The inspector stood up and buttoned his coat. "I must be getting back too, sir. There may be some news waiting for me. If you will be so good as to give me a lift, I shall be greatly obliged."

"Delighted, I'm sure," said Crasster cordially. "Though I wish you would stay, inspector."

"Not to-day thank you, sir."

It was a drive of nine miles from Talgarth to Heron's Carew, but Stephen's powerful car made short work of the distance. The night was dark and threatening. The air was sultry and heavy with the weight that presages the coming of the storm, To Stephen it seemed prophetic; the very elements were in sympathy with his mood, with the tragedy that overhung Heron's Carew. He put the inspector down at the Carew Arms and drove on to Heron's Carew. As he passed the Dower House he caught sight of a white figure leaning against the gate. With a quick exclamation he stopped the car and sprang out. "Peggy, what are you doing here?"

"Waiting for Dr. Bennett." The girl let him take her cold hand in his; she looked at him with dull, uncomprehending eyes. "Paul is ill, you know, they say he is dying. They—Judith—sent me to tell Mother, because she always loved him, and the shock has made her quite ill, so ill that I can't leave her and go back to Heron's Carew. So I came down here to watch for Dr. Bennett to ask him—"

"You poor child," Stephen said tenderly. "Let me take you back to the house, Peggy. I will go up to Heron's Carew and bring you back word how he is."

She let him draw her arm through his and lead her up the drive. She shivered, her fingers clung more closely to Stephen's arm.

"I—I am frightened, Stephen," she whispered.
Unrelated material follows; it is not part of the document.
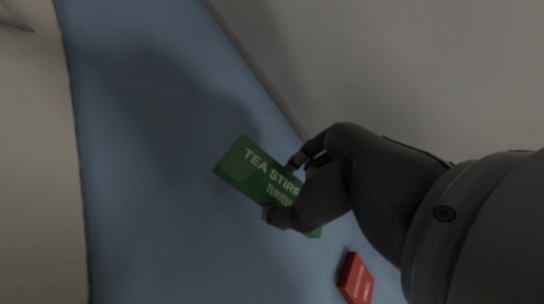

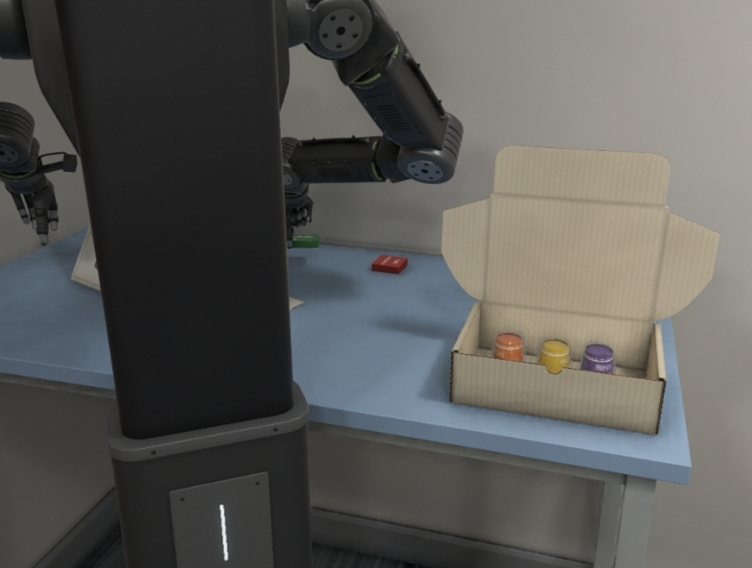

He looked down at her with a smile. "Of what, Peggy?"

She gave a little hoarse sob. "Of—of everything."

"Of everything. Nonsense!" Stephen spoke in a tone of calm authority. "Paul's illness has upset you, of course."

Presently, there rose the low rumbling of distant thunder.

"There!" Peggy caught her breath. "It is coming. I can feel it. And—and—" She drew Stephen onward quickly. She looked up at him with big, fear-laden eyes; her lips trembled; the hand lying on his arm shook as if with ague. "I have helped to bring trouble. What shall I do, Stephen? What shall I do?"

Inside the hall Crasster stopped determinedly. "You are overwrought, tired out, Peggy. And there is thunder in the air. It upsets many people. Promise me you will put these fears aside, and to-morrow, when Paul is better—"

Peggy had dropped his arm now. She stood apart, her white face lifted to the sky. To his last sentence she apparently paid no heed at all.

"There are other things in the air to-night as well as thunder," she said breathlessly. "There is trouble and treachery and—and worse. It is terrible not to know, to wait here and imagine the horrors the darkness hides. Oh, Stephen, when shall we—"

A forked, zigzag tongue of blue flame seemed to shoot right between them, almost simultaneously the thunder broke overhead, and pealed and reverberated around.

With a despairing cry Peggy turned and rushed into the house.